Wednesday 21 October 2015

Sorry

Oh dear, I think I might have said the wrong thing. You know what it’s like with gardening, there are rules to follow if you want to command the respect of the self appointed guardians of good taste.

Many years ago my sister gave me some bulbs of a good form of Nerine she had growing in her garden north of Aberdeen. Every year they have increased in number and I now have a broad edging along both sides of about 12 feet of paved path. When they flower, as they are doing now, in mid October when everything else is winding down, they take no prisoners. A goodly clump of a scarlet Dahlia alongside them is all but overwhelmed and the combination of the two is a visual air raid siren. It’s an effect I’ve tried for elsewhere in the garden but nothing else has come close.
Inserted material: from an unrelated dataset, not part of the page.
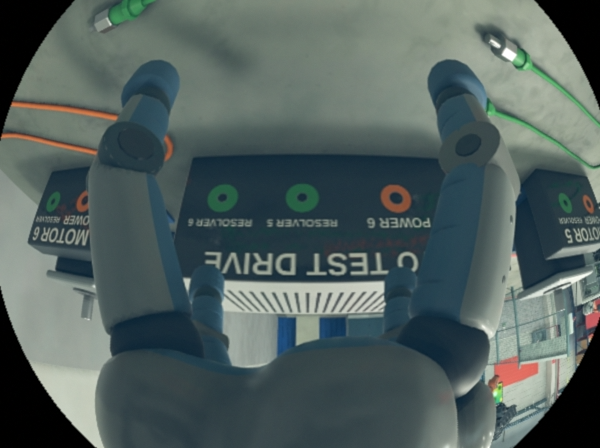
I was reading something the other day that damned begonias with faint praise. It would seem that they too are regarded as irredeemably naff by the GOGT. I love them. Dahlias seem to have crept back to a position of grudging acceptance, off the back of black leaved single flowered varieties I would guess. I grow plenty of dahlias, I even have one or two of the relatively shy flowering, dull foliaged single flowered black leaved varieties. Several of my Dahlias are doubles by the way.



And I have yellow flowers, and conifers. And I don’t really like most hardy geraniums, too scruffy, too dull and not much of a flower display for the space they take up.



For me, there is only one rule. Gardens should not be dull. I don’t give a rat's arse about the rest.